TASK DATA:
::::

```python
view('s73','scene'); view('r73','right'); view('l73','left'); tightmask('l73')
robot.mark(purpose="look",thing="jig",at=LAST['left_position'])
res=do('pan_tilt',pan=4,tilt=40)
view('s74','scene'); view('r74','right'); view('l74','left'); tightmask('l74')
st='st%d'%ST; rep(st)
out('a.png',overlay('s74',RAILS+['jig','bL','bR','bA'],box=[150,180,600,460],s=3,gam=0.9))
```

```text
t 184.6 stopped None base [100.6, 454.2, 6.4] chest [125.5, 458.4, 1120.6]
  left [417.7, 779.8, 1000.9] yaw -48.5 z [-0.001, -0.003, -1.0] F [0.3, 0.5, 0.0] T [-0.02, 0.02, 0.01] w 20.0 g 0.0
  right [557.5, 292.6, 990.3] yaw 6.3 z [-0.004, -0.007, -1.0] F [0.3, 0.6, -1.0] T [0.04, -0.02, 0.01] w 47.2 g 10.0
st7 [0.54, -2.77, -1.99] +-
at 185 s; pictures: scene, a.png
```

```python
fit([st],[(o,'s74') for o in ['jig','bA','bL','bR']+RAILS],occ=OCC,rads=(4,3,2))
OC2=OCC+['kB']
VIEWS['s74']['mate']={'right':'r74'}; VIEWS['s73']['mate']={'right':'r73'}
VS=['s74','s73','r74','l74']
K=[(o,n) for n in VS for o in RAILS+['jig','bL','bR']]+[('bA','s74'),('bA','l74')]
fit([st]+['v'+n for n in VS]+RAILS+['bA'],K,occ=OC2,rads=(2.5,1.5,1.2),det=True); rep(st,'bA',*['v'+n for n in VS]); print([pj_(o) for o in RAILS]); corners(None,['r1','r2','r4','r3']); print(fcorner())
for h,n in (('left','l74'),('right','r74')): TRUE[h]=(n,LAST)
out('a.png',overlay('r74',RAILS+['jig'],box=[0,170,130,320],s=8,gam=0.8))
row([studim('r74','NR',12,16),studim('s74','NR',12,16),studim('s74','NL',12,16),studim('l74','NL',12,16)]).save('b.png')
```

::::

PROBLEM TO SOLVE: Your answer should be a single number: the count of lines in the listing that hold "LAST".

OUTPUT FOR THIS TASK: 2